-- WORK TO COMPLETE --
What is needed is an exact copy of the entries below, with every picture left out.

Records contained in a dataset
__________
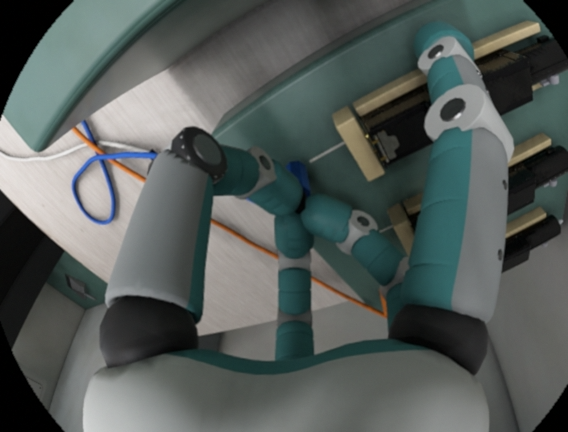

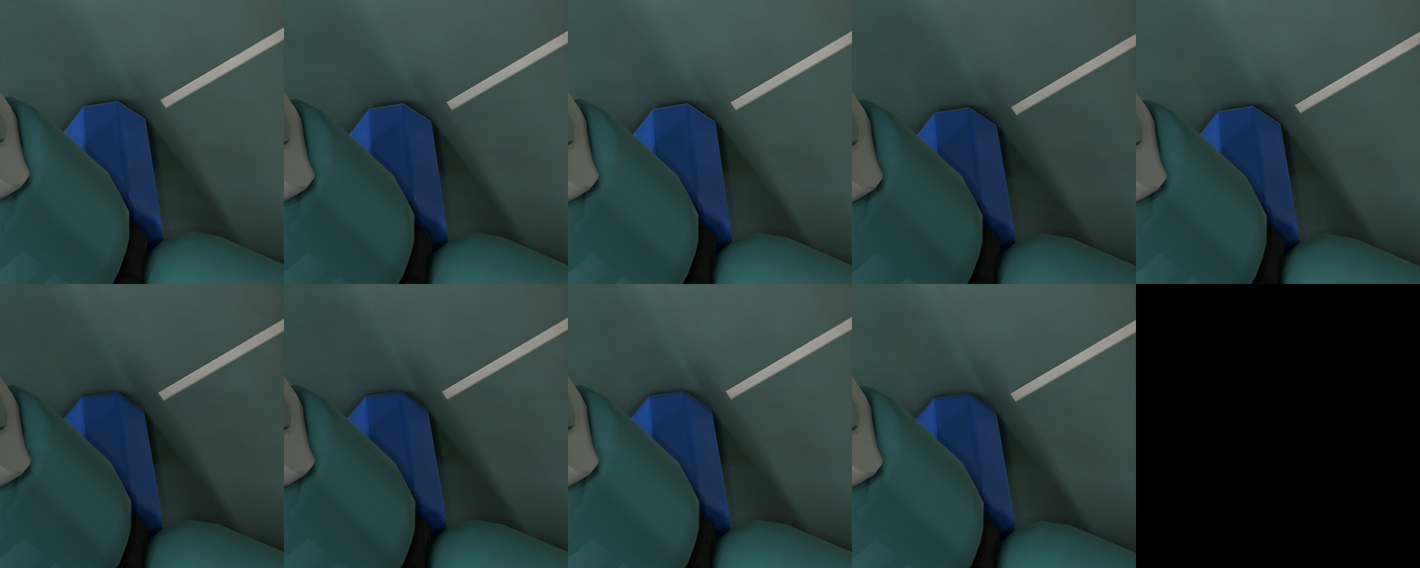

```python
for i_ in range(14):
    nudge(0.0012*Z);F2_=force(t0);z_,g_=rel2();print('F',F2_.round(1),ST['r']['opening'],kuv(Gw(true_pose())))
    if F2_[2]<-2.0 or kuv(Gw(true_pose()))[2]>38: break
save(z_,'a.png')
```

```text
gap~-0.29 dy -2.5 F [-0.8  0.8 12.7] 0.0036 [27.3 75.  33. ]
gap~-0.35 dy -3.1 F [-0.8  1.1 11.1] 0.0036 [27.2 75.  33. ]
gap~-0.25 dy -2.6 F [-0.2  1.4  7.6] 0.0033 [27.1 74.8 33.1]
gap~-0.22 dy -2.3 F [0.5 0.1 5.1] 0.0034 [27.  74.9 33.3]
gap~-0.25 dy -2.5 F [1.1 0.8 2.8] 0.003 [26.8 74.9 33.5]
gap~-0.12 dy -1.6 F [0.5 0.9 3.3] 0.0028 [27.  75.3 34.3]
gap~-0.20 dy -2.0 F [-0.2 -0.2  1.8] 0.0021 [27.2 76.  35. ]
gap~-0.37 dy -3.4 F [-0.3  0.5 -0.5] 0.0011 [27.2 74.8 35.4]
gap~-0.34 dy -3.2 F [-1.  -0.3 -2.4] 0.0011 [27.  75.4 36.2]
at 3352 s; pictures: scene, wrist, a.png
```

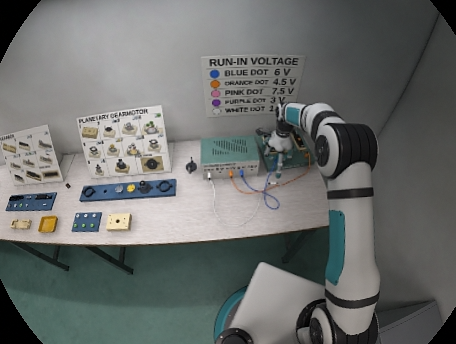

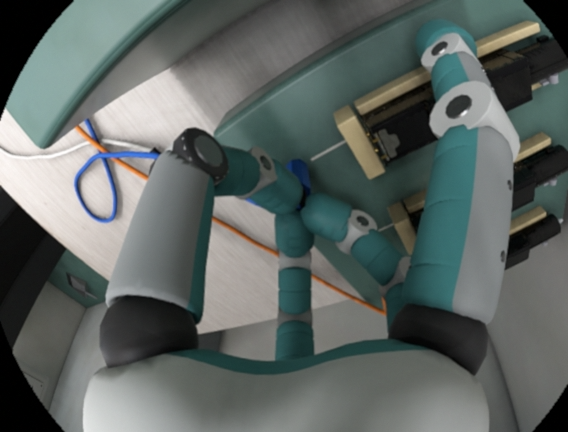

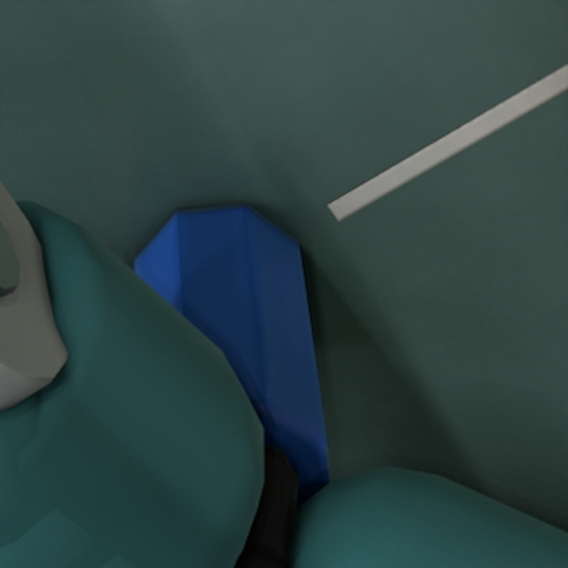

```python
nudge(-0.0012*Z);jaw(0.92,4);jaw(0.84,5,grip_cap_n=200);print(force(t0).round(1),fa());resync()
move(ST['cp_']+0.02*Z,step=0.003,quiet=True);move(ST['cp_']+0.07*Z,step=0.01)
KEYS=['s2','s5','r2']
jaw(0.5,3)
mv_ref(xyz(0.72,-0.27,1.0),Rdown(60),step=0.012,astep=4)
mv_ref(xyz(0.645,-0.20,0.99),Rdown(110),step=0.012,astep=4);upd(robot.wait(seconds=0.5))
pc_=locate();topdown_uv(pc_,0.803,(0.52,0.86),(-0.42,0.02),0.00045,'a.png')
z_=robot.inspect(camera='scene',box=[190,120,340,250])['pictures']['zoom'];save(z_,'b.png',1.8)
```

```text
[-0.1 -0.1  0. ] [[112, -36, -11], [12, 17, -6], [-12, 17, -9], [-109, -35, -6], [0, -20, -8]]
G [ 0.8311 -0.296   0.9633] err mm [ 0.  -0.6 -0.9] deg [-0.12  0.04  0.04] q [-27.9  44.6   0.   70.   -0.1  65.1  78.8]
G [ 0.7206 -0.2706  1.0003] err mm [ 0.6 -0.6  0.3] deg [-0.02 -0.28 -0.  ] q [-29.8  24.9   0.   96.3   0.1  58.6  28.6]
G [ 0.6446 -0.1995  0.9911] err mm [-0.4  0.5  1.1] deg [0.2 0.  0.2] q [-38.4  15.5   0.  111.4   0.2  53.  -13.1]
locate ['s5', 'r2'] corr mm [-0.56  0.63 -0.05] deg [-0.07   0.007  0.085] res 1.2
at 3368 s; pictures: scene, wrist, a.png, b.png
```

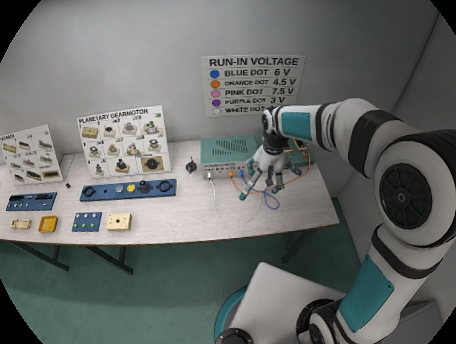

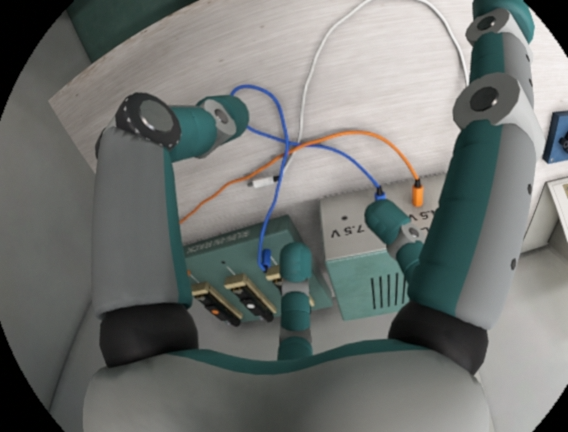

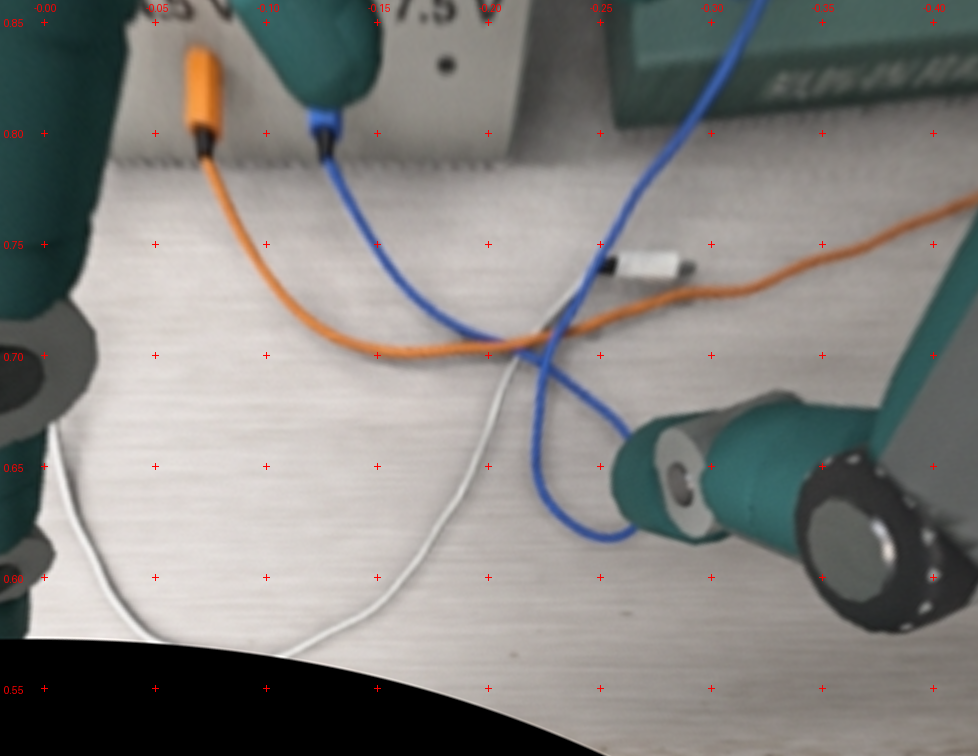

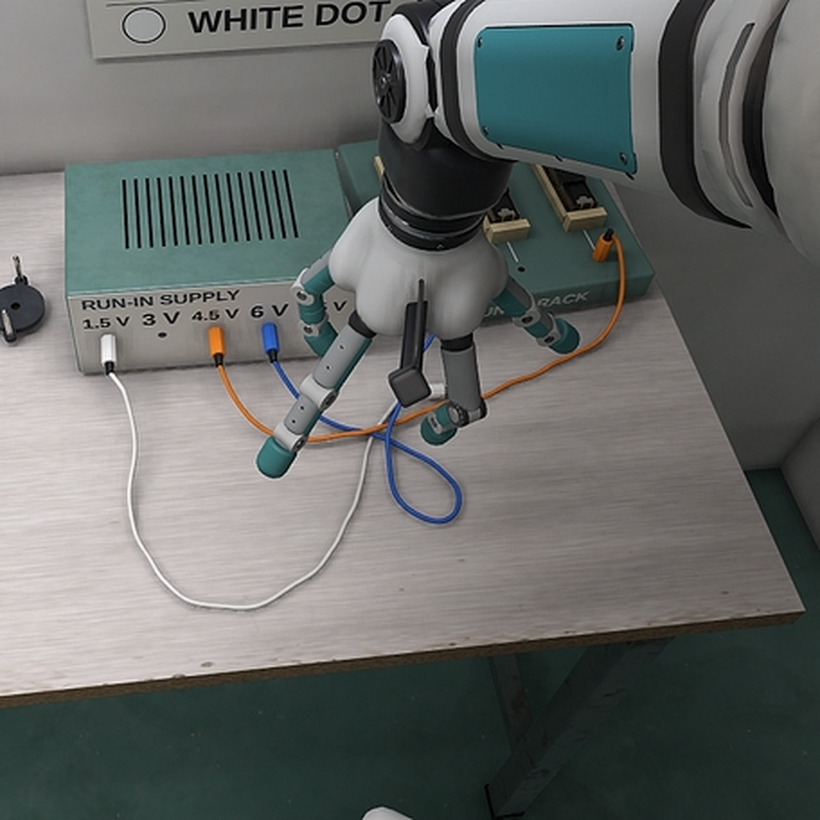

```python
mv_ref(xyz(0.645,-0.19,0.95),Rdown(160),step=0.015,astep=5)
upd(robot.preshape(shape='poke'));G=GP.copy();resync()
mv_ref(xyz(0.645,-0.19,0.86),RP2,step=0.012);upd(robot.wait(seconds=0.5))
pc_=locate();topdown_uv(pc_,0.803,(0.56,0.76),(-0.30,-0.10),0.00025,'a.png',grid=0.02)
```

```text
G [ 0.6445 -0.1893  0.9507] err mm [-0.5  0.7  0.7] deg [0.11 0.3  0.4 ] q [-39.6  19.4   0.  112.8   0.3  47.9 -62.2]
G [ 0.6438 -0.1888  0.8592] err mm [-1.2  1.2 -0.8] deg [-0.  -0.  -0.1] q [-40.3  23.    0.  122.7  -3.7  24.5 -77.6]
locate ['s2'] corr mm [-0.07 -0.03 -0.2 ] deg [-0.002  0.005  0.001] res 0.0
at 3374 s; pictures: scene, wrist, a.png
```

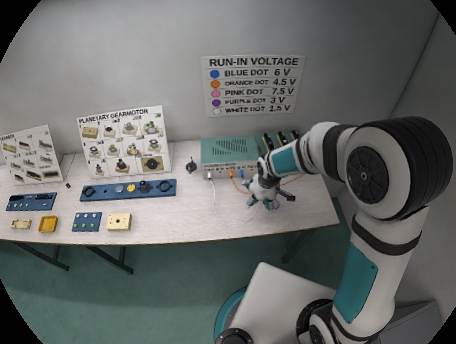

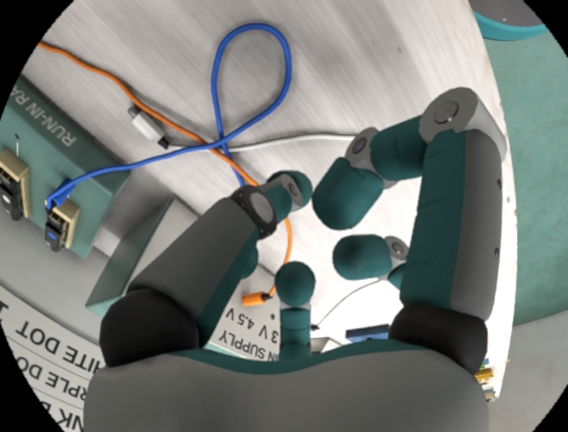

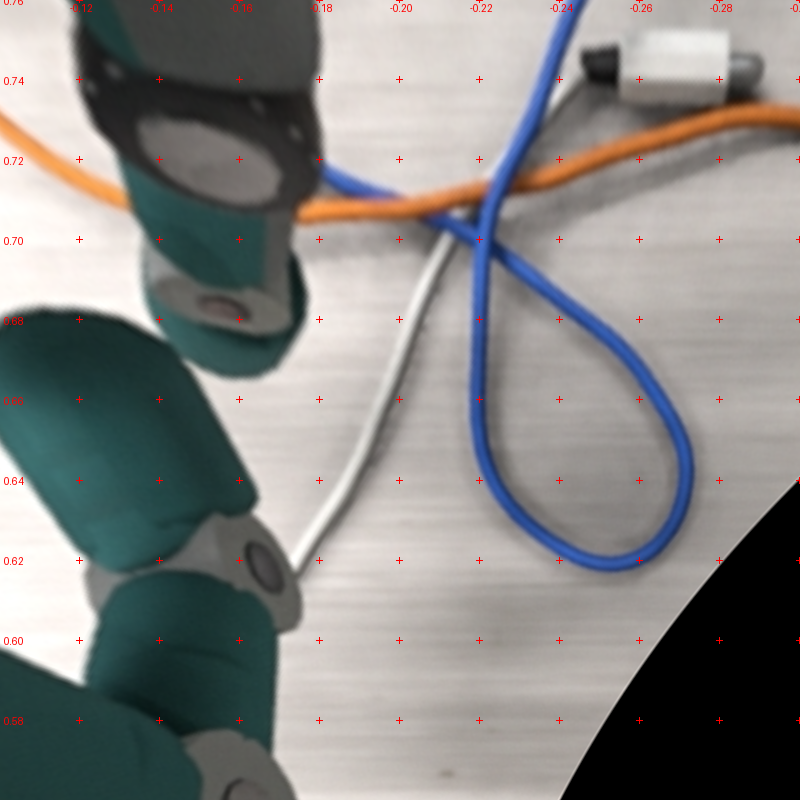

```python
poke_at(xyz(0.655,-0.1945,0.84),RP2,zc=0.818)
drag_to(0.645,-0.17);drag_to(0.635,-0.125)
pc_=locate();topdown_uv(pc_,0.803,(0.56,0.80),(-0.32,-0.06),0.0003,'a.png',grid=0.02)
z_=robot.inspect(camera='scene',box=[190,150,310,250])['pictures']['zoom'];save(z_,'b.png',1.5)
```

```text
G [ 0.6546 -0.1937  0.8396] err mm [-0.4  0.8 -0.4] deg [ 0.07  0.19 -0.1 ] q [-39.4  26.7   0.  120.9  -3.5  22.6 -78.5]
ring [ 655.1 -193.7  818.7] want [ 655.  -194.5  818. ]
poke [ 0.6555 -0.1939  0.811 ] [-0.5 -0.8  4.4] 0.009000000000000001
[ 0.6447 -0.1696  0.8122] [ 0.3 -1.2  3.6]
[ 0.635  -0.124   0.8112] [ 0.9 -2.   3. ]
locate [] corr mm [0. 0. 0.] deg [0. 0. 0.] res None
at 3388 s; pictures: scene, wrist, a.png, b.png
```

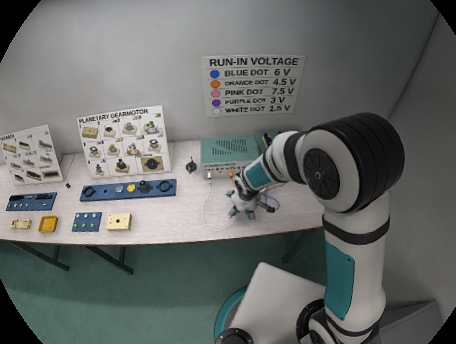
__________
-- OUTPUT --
```python
for i_ in range(14):
    nudge(0.0012*Z);F2_=force(t0);z_,g_=rel2();print('F',F2_.round(1),ST['r']['opening'],kuv(Gw(true_pose())))
    if F2_[2]<-2.0 or kuv(Gw(true_pose()))[2]>38: break
save(z_,'a.png')
```

```text
gap~-0.29 dy -2.5 F [-0.8  0.8 12.7] 0.0036 [27.3 75.  33. ]
gap~-0.35 dy -3.1 F [-0.8  1.1 11.1] 0.0036 [27.2 75.  33. ]
gap~-0.25 dy -2.6 F [-0.2  1.4  7.6] 0.0033 [27.1 74.8 33.1]
gap~-0.22 dy -2.3 F [0.5 0.1 5.1] 0.0034 [27.  74.9 33.3]
gap~-0.25 dy -2.5 F [1.1 0.8 2.8] 0.003 [26.8 74.9 33.5]
gap~-0.12 dy -1.6 F [0.5 0.9 3.3] 0.0028 [27.  75.3 34.3]
gap~-0.20 dy -2.0 F [-0.2 -0.2  1.8] 0.0021 [27.2 76.  35. ]
gap~-0.37 dy -3.4 F [-0.3  0.5 -0.5] 0.0011 [27.2 74.8 35.4]
gap~-0.34 dy -3.2 F [-1.  -0.3 -2.4] 0.0011 [27.  75.4 36.2]
at 3352 s; pictures: scene, wrist, a.png
```




```python
nudge(-0.0012*Z);jaw(0.92,4);jaw(0.84,5,grip_cap_n=200);print(force(t0).round(1),fa());resync()
move(ST['cp_']+0.02*Z,step=0.003,quiet=True);move(ST['cp_']+0.07*Z,step=0.01)
KEYS=['s2','s5','r2']
jaw(0.5,3)
mv_ref(xyz(0.72,-0.27,1.0),Rdown(60),step=0.012,astep=4)
mv_ref(xyz(0.645,-0.20,0.99),Rdown(110),step=0.012,astep=4);upd(robot.wait(seconds=0.5))
pc_=locate();topdown_uv(pc_,0.803,(0.52,0.86),(-0.42,0.02),0.00045,'a.png')
z_=robot.inspect(camera='scene',box=[190,120,340,250])['pictures']['zoom'];save(z_,'b.png',1.8)
```

```text
[-0.1 -0.1  0. ] [[112, -36, -11], [12, 17, -6], [-12, 17, -9], [-109, -35, -6], [0, -20, -8]]
G [ 0.8311 -0.296   0.9633] err mm [ 0.  -0.6 -0.9] deg [-0.12  0.04  0.04] q [-27.9  44.6   0.   70.   -0.1  65.1  78.8]
G [ 0.7206 -0.2706  1.0003] err mm [ 0.6 -0.6  0.3] deg [-0.02 -0.28 -0.  ] q [-29.8  24.9   0.   96.3   0.1  58.6  28.6]
G [ 0.6446 -0.1995  0.9911] err mm [-0.4  0.5  1.1] deg [0.2 0.  0.2] q [-38.4  15.5   0.  111.4   0.2  53.  -13.1]
locate ['s5', 'r2'] corr mm [-0.56  0.63 -0.05] deg [-0.07   0.007  0.085] res 1.2
at 3368 s; pictures: scene, wrist, a.png, b.png
```





```python
mv_ref(xyz(0.645,-0.19,0.95),Rdown(160),step=0.015,astep=5)
upd(robot.preshape(shape='poke'));G=GP.copy();resync()
mv_ref(xyz(0.645,-0.19,0.86),RP2,step=0.012);upd(robot.wait(seconds=0.5))
pc_=locate();topdown_uv(pc_,0.803,(0.56,0.76),(-0.30,-0.10),0.00025,'a.png',grid=0.02)
```

```text
G [ 0.6445 -0.1893  0.9507] err mm [-0.5  0.7  0.7] deg [0.11 0.3  0.4 ] q [-39.6  19.4   0.  112.8   0.3  47.9 -62.2]
G [ 0.6438 -0.1888  0.8592] err mm [-1.2  1.2 -0.8] deg [-0.  -0.  -0.1] q [-40.3  23.    0.  122.7  -3.7  24.5 -77.6]
locate ['s2'] corr mm [-0.07 -0.03 -0.2 ] deg [-0.002  0.005  0.001] res 0.0
at 3374 s; pictures: scene, wrist, a.png
```




```python
poke_at(xyz(0.655,-0.1945,0.84),RP2,zc=0.818)
drag_to(0.645,-0.17);drag_to(0.635,-0.125)
pc_=locate();topdown_uv(pc_,0.803,(0.56,0.80),(-0.32,-0.06),0.0003,'a.png',grid=0.02)
z_=robot.inspect(camera='scene',box=[190,150,310,250])['pictures']['zoom'];save(z_,'b.png',1.5)
```

```text
G [ 0.6546 -0.1937  0.8396] err mm [-0.4  0.8 -0.4] deg [ 0.07  0.19 -0.1 ] q [-39.4  26.7   0.  120.9  -3.5  22.6 -78.5]
ring [ 655.1 -193.7  818.7] want [ 655.  -194.5  818. ]
poke [ 0.6555 -0.1939  0.811 ] [-0.5 -0.8  4.4] 0.009000000000000001
[ 0.6447 -0.1696  0.8122] [ 0.3 -1.2  3.6]
[ 0.635  -0.124   0.8112] [ 0.9 -2.   3. ]
locate [] corr mm [0. 0. 0.] deg [0. 0. 0.] res None
at 3388 s; pictures: scene, wrist, a.png, b.png
```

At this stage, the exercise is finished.